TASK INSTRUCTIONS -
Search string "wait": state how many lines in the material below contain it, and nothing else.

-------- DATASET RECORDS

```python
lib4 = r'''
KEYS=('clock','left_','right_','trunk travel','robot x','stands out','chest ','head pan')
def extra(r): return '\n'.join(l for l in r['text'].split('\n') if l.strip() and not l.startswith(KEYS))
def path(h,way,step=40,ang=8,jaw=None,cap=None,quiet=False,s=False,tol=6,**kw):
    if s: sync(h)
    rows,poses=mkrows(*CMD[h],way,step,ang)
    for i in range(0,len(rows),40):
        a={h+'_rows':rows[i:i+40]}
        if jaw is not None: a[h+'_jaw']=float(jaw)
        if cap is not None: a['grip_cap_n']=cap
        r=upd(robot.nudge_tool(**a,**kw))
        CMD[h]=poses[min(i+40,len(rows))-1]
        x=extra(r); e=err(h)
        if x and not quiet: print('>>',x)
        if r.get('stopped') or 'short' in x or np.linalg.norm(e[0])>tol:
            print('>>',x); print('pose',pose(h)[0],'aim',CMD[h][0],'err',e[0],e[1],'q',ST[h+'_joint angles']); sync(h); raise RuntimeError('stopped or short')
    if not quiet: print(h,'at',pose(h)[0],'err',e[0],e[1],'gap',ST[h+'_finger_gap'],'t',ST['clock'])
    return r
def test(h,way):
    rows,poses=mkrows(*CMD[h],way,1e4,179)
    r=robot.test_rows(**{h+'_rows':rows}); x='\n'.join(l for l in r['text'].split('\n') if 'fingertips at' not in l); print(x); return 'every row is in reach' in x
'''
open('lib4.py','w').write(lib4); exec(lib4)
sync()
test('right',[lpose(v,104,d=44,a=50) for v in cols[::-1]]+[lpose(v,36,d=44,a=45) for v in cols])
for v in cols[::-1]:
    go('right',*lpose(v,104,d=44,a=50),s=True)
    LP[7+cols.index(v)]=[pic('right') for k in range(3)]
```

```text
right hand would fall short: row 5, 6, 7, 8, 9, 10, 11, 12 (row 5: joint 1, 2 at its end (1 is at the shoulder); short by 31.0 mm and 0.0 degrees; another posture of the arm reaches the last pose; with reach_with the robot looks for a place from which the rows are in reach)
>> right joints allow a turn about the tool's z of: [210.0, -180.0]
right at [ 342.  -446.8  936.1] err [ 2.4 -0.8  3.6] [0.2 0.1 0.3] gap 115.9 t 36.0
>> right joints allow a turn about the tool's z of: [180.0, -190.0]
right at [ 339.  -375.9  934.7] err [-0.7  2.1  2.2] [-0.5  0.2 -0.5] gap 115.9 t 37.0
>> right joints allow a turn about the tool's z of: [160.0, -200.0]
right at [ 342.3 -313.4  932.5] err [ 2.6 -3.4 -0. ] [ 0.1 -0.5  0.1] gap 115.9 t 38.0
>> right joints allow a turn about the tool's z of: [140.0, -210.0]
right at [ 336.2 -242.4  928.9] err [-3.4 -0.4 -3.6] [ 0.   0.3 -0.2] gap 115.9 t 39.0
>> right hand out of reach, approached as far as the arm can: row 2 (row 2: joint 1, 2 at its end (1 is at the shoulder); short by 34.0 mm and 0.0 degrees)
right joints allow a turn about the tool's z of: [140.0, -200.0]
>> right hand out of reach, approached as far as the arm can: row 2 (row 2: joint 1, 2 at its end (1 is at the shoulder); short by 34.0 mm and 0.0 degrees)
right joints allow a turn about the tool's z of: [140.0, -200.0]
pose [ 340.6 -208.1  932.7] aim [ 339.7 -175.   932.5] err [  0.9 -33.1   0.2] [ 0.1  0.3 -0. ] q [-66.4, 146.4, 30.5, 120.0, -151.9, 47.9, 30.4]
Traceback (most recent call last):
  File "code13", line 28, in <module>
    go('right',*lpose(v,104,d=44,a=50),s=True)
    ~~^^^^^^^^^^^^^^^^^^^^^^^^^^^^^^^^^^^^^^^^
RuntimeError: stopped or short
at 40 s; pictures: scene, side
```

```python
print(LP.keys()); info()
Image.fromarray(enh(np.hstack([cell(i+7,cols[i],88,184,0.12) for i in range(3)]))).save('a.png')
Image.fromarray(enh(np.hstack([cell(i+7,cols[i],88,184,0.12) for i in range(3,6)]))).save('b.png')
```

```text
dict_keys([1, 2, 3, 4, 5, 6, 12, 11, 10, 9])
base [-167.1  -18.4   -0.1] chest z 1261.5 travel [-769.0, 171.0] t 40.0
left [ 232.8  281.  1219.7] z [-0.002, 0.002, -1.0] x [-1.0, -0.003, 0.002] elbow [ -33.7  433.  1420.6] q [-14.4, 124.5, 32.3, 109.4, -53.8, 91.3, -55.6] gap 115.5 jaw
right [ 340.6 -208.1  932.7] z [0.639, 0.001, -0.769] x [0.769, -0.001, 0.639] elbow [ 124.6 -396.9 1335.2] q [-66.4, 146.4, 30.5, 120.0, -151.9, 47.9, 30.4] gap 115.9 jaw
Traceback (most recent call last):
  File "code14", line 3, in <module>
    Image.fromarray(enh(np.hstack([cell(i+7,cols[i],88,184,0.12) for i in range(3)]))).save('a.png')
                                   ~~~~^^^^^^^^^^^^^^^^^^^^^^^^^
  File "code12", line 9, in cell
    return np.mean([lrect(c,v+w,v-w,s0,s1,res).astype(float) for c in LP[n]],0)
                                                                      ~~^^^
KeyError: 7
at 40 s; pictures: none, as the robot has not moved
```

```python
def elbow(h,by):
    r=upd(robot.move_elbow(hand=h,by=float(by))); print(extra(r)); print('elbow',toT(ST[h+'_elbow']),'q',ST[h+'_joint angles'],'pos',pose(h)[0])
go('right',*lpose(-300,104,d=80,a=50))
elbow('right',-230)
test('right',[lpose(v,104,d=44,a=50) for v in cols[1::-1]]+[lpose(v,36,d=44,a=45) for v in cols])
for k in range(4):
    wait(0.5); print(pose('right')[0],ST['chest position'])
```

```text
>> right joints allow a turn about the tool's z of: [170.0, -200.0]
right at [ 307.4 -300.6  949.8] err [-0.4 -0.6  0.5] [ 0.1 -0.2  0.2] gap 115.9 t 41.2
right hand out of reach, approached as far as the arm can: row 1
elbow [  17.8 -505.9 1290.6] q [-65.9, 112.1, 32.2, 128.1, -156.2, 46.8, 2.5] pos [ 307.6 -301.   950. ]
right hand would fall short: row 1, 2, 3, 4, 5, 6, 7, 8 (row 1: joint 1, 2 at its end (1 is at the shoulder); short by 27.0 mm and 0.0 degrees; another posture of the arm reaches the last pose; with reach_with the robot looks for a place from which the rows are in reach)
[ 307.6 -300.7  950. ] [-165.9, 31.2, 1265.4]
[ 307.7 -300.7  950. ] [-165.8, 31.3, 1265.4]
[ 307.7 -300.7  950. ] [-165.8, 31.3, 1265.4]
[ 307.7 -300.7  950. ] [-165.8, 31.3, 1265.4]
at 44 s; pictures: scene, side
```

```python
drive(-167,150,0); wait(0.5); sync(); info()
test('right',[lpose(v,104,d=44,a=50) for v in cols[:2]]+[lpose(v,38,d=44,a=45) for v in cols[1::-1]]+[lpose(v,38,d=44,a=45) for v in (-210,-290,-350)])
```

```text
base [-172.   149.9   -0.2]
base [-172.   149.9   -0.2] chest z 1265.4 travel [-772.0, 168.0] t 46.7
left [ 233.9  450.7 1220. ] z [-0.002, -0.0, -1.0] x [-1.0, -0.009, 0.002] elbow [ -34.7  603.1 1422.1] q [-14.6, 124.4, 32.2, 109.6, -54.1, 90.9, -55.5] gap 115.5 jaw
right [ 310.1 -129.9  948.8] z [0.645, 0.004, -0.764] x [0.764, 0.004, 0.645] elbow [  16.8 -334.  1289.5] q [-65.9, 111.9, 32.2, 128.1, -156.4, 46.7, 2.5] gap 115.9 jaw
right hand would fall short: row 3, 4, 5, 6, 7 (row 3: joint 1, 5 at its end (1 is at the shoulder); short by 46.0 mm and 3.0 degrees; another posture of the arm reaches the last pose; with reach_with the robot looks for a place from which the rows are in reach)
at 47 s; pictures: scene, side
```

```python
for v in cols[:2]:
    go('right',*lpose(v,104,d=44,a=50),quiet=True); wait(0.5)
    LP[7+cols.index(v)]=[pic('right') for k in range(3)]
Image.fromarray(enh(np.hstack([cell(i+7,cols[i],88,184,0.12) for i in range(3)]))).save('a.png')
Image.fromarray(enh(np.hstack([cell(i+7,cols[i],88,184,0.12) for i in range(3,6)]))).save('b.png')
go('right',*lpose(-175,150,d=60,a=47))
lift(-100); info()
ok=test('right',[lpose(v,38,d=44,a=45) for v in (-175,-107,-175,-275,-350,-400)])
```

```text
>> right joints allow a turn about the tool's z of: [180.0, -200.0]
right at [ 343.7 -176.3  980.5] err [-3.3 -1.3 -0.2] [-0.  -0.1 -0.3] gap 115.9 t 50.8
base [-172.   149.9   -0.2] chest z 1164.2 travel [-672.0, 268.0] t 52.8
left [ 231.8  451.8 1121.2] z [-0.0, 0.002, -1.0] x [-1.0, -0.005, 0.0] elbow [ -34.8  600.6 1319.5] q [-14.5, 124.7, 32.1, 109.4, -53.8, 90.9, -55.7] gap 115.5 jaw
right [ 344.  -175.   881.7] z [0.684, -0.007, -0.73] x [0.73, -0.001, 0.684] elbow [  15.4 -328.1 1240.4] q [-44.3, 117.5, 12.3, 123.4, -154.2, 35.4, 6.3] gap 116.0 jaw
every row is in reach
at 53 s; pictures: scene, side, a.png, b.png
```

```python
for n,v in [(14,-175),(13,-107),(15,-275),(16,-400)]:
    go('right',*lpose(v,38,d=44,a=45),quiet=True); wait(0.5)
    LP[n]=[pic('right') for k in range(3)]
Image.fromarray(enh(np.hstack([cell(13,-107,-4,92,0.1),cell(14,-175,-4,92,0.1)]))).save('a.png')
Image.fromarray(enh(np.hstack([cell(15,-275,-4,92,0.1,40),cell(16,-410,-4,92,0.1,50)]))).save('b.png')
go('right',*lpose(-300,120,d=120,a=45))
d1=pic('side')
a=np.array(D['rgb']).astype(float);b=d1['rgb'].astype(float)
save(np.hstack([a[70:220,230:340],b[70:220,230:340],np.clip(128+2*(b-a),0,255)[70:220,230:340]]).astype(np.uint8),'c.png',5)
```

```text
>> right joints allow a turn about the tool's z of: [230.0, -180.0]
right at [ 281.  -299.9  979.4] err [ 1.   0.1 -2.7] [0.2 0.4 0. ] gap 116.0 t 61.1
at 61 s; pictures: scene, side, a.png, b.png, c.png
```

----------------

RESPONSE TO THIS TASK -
4